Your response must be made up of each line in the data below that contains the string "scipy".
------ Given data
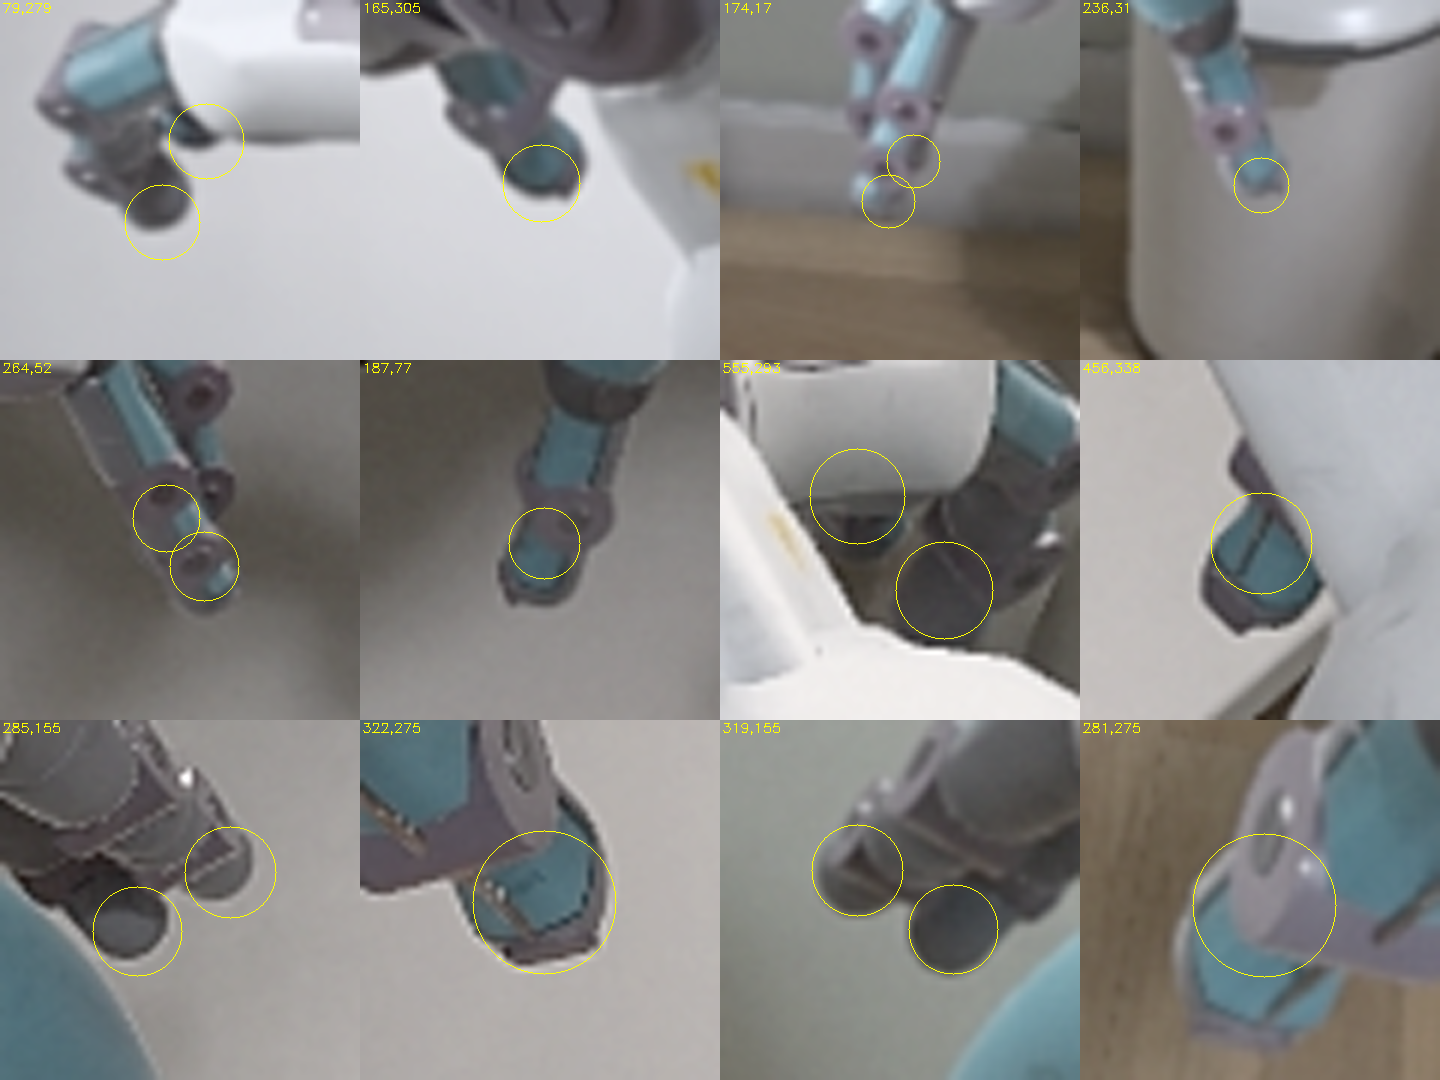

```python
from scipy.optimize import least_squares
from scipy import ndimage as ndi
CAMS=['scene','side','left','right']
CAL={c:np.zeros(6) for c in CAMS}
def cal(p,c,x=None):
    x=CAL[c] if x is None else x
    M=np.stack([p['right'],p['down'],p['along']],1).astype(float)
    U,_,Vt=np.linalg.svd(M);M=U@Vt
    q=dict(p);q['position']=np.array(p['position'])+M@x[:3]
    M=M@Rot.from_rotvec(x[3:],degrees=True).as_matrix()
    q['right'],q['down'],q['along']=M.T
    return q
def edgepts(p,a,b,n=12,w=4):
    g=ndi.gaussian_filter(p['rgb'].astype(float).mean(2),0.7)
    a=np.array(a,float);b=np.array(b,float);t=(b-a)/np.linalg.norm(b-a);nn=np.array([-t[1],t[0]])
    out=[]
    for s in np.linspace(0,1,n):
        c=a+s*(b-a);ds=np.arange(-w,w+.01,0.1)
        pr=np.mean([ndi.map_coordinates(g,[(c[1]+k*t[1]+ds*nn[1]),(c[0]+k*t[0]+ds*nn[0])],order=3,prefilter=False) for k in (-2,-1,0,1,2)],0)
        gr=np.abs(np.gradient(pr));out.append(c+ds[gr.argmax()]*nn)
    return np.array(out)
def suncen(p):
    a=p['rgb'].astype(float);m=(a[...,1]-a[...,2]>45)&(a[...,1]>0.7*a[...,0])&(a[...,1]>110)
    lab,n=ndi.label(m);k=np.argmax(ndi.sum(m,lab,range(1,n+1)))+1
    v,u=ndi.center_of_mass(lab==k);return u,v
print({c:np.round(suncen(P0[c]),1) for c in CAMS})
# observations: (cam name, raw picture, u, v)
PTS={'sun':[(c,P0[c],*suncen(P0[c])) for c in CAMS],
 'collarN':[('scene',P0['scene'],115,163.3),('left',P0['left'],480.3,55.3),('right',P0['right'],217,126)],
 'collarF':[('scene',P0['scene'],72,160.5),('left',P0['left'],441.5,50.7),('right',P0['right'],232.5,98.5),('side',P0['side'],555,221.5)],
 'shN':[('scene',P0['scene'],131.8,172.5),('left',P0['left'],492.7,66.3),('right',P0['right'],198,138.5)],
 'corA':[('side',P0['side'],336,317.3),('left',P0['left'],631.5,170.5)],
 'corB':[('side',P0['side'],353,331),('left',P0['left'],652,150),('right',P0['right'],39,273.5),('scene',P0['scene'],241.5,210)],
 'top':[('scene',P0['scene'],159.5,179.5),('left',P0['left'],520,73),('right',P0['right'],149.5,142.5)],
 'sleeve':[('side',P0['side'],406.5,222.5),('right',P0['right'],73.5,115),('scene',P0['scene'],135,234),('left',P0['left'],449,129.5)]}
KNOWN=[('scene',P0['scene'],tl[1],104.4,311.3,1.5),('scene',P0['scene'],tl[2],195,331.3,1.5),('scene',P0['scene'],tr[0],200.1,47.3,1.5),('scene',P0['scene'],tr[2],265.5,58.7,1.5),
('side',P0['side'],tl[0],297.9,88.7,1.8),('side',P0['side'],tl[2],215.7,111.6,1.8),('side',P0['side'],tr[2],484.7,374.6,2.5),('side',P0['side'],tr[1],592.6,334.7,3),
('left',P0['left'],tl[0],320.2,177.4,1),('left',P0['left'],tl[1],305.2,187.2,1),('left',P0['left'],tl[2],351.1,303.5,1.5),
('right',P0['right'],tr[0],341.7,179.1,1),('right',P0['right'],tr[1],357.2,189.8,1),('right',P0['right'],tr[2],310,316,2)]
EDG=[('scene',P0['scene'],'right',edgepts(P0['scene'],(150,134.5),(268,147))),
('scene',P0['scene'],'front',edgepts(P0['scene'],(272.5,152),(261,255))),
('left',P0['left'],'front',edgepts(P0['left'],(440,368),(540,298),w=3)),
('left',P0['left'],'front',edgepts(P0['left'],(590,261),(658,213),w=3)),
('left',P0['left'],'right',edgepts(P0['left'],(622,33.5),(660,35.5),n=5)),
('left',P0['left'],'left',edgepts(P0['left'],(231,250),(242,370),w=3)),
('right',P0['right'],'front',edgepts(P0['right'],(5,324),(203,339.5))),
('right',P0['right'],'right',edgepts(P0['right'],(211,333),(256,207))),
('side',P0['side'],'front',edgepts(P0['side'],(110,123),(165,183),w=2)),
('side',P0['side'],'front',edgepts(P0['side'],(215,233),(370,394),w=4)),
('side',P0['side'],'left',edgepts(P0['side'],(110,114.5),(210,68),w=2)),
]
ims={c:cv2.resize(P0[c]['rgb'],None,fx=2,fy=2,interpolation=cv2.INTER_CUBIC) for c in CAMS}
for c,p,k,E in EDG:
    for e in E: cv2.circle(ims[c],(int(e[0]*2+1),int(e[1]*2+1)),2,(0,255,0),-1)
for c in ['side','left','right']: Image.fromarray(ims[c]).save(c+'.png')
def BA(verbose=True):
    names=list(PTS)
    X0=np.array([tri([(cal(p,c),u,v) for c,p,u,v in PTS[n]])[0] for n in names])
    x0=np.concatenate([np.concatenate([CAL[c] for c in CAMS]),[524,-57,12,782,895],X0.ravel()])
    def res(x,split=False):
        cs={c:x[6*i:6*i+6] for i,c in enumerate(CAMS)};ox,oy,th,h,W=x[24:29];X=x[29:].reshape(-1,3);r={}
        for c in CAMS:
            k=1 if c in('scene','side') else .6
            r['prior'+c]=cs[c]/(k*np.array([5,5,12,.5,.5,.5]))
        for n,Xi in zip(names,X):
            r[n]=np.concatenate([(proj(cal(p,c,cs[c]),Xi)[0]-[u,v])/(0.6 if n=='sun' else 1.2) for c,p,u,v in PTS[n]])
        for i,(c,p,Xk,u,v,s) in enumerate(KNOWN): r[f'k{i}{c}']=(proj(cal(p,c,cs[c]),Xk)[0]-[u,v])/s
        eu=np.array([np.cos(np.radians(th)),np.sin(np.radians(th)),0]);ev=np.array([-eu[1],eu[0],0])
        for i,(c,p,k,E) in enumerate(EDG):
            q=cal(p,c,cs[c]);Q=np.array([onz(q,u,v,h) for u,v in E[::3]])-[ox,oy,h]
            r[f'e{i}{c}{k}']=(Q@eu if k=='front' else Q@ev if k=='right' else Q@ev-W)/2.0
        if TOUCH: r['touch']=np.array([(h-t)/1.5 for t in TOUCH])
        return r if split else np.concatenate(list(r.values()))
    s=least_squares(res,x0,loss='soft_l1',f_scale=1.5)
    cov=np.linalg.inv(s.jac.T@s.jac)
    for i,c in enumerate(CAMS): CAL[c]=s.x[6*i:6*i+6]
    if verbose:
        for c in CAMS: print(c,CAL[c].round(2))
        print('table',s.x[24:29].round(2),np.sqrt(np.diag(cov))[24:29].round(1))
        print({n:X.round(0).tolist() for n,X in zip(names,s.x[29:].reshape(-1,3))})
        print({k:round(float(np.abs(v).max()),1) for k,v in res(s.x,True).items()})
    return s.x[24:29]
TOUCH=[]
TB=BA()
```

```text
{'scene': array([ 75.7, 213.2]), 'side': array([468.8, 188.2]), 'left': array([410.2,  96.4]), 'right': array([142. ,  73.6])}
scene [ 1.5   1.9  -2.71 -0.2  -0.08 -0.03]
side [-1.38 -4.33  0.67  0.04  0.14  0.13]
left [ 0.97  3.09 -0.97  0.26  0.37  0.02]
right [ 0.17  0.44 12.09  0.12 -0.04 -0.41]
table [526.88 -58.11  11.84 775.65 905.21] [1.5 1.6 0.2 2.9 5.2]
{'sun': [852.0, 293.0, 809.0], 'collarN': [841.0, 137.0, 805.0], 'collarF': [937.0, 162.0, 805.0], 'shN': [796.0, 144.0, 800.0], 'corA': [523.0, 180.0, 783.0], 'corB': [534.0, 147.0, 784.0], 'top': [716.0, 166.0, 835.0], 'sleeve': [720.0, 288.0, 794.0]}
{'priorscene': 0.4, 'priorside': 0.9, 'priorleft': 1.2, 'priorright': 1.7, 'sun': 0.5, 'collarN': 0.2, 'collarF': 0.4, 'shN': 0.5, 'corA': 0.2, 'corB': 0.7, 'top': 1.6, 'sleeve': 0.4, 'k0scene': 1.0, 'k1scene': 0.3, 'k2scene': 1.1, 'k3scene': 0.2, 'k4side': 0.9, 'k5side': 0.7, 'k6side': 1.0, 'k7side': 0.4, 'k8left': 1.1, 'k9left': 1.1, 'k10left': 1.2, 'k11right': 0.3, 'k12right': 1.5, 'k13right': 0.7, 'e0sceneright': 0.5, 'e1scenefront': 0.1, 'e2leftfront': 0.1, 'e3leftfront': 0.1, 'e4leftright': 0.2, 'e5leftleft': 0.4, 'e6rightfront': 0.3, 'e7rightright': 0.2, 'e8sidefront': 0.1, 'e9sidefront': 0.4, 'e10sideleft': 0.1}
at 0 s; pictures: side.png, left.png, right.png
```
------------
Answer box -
from scipy.optimize import least_squares
from scipy import ndimage as ndi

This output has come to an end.